Thursday, August 13, 2020 10:51:03 AM

Post# of 734472
MY RESPONSE TO FDIC WITH COPY TO Chairwoman:Jelena McWilliams jmcwilliams@fdic.gov

I also attached my initial Complaint letters. My plan is to send this daily to all departments heads of FDIC until we get answers.

Priscilla,

For how long it took the FDIC for this response to my Complaint is not only unacceptable but seems to be just a canned response – please review the Status of Washington Mutual website for all the answer to your inquiries. It is possible that you have not gone to see the last update was 12/06/2019 so it is far from anything that provide any update. You should know the courts finalized the Chapter 11 as of the end 2019 so what is taking FDIC so long and is any damages or interest on those delaying this receivership?

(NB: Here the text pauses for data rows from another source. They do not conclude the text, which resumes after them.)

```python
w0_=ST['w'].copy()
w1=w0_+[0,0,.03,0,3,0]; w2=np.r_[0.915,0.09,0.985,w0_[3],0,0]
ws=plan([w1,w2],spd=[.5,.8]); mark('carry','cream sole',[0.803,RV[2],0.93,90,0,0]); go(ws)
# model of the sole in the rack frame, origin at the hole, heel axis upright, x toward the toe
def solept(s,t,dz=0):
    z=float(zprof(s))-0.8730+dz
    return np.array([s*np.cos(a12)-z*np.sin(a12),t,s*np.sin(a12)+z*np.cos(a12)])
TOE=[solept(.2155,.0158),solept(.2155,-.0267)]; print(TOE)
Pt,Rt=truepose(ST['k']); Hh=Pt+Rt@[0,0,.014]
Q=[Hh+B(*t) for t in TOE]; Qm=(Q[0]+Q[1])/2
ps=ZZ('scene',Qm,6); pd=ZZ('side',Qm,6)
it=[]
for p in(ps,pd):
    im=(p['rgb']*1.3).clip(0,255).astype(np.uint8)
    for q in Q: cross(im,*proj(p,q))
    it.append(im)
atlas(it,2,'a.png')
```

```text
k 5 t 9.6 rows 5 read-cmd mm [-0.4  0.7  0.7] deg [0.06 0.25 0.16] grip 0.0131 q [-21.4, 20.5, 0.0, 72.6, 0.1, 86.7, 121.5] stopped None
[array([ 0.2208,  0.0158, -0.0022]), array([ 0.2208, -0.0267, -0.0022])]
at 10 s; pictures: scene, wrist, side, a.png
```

I and many other plan to send daily letters requesting Transparency to our questions / concerns to the Chairwoman McWilliams on down until we get answers. You can review the letter attach on some of the questions I need answers to. In the Globic Settlement agreement was the Class 17 Bank Bond holders claim of about 13 billion was the responsibilities of FDIC and JPM – so who is holding this payment up and is any interest payments attached as damages for this delay? When will Class 17 Note Bank Bond holders get paid?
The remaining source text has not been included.